Par Patrick Rey (chroniqueur exclusif) – Consultant, Délégué Régional du Groupe ITG
Quelle que soit la motivation de départ, j'observe chez les créateurs d'activité solo le besoin, l'envie ou la disposition naturelle à travailler avec d'autres personnes, à ne pas être solitaire. Solo ne veut pas dire isolé. Solo traduit simplement une unité économique élémentaire, pour démarrer son activité simplement. Comme d'habitude, je parle de prestations intellectuelles, pas d'activités commerciales ou de production de biens.
Pourquoi ce besoin de développer son activité, sans rester isolé ? D'abord, une question de décollage : peu de professionnels réussissent à lancer leur activité sans des échanges avec d'autres personnes. Qu'il s'agisse de tester leur idée, de cibler leur marché, de finaliser leur offre de service, tous les échanges avec des amis, des anciens collègues, des contacts réseau et autres prescripteurs ou clients potentiels, amènent un retour plus que salutaire. Ensuite, c'est une question de survie : comment fonctionner sans échange avec ces mêmes interlocuteurs ? Comment maintenir ou développer son savoir-faire, sans se confronter aux autres, sans participer à des formations, des partages de pratiques entre pairs ?
Une bonne partie des solos me parle aussi d'une envie de socialiser, de retrouver les échanges de l'entreprise — pour ceux qui en viennent —, c'est-à-dire un minimum de relations interpersonnelles. On peut déclencher ou prolonger des relations, poser des questions ou obtenir des réponses via un réseau virtuel (Viadeo ou autre). On peut faire la même chose dans la vie réelle — en mieux le plus souvent — avec nos contacts bien vivants, et avec nos défauts bien humains. Pour certains, on est plus proche du besoin de reconnaissance, pour d'autres du besoin d'amour, un des nos moteurs les plus puissants, peut-être le principal, voire le seul !
Et puis, il y a également une envie de progresser, d'apprendre, d'élargir son champ d'action, son offre de service ou sa base client.
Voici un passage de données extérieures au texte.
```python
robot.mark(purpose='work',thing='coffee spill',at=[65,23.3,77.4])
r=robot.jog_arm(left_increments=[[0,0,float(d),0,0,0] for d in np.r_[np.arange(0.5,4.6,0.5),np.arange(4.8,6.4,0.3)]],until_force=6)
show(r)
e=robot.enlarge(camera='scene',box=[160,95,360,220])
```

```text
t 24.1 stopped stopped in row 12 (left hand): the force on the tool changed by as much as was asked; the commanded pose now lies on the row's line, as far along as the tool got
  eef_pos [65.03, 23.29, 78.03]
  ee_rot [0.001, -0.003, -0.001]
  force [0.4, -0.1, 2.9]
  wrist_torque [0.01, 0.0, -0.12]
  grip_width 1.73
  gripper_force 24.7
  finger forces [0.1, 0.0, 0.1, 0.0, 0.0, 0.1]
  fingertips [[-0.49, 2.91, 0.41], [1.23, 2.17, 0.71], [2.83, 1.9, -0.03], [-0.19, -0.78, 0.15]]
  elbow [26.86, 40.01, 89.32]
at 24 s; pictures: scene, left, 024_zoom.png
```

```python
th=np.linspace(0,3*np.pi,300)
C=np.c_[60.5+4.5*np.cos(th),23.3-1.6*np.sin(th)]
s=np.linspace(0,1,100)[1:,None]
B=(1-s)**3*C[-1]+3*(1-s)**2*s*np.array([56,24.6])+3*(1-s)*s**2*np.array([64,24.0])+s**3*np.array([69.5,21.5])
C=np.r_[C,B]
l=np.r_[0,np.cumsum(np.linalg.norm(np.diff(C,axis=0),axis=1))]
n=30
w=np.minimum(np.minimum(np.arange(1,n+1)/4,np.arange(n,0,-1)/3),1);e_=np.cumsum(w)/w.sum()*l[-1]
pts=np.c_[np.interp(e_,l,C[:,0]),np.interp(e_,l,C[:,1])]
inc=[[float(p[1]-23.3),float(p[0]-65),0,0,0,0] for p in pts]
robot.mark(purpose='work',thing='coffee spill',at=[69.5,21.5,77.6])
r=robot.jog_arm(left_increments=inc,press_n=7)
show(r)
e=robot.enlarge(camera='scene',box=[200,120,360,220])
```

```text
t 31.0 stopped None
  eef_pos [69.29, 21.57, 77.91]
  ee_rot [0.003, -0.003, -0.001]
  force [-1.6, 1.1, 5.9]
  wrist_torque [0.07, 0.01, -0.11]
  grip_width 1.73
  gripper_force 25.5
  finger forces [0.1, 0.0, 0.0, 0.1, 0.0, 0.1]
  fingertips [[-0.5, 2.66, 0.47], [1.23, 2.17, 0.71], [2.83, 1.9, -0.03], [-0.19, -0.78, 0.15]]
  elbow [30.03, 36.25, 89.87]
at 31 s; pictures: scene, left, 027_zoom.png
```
C'est ici que le travail du réseau se révèle indispensable. Sans action répétée, régulière dans toute la mesure du possible, sans apport à son réseau, le créateur d'activité solo assèche très vite les sources d'information très utiles pour rebondir, anticiper les périodes creuses, communiquer indirectement, y compris avec ses confrères.
Enfin, d'autres solos me parlent de cette nécessité — pour eux — de coopérer, de partager, pour satisfaire un besoin d'innover, de se dépasser. C'est là que se retrouve l'envie de s'associer avec d'autres, comme pour les créateurs d'entreprise "multi-personnelle", mais aussi par exemple cette volonté d'établir des partenariats ponctuels, de développer des offres à deux ou trois, de se serrer les coudes à deux, pour ne pas être seul devant un client.
L'intérêt des créateurs qui utilisent, par exemple, les services des grands du portage salarial est patent : ils y trouvent ou retrouvent de la convivialité, un réseau, des occasions de rencontres, de formations, de conférences, de mises en relation, d'apports croisés de missions, que les simples transformateurs d'honoraires en salaires ne peuvent, ne savent ou ne veulent faire.
Humaines, bien humaines toutes ces réactions !! Les créateurs d'activité solo ne sont pas — sauf exception — des solitaires ; ceux qui le sont risquent d'être complètement isolés, d'ailleurs. Et on voit, lors de nos formations internes (chez ITG), des prestataires mono-clients ou sous-traitants d'une seule société de service, conseil ou formation, qui souhaitent revenir vers la civilisation (si j'ose dire) pour démarrer un réseau ou réactiver celui qu'ils avaient auparavant.
Au fond, tout ceci me fait penser à notre bon vieux Maslow, avec sa "pyramide des besoins" : je parle des besoins psychologiques, bien entendu, pas des physiologiques. Le créateur d'activité solo ne cherche pas forcément la sécurité à tous prix, surtout au départ lorsqu'il est mû par un besoin d'indépendance. Pour autant, ceux qui n'ont pas une offre totalement distinctive, avec peu ou pas de concurrence réelle, montrent cette soif de sécuriser leur activité. Et puis il y a ceux qui, très vite, vont sentir que leur "business" est moins rémunérateur que ce qu'ils avaient cru ou observé au départ.
Au delà de ce besoin de base, le solo cherche également le partage, l'avis de collègues. Mais il lui faut en même temps cette indépendance d'esprit et de jugement qui alimente son moteur et satisfait l'estime de soi. Et, par delà tous ces besoins, le créateur solo cherche à se réaliser, à s'éclater, à la fois épanoui et éternellement en recherche de nouveaux défis.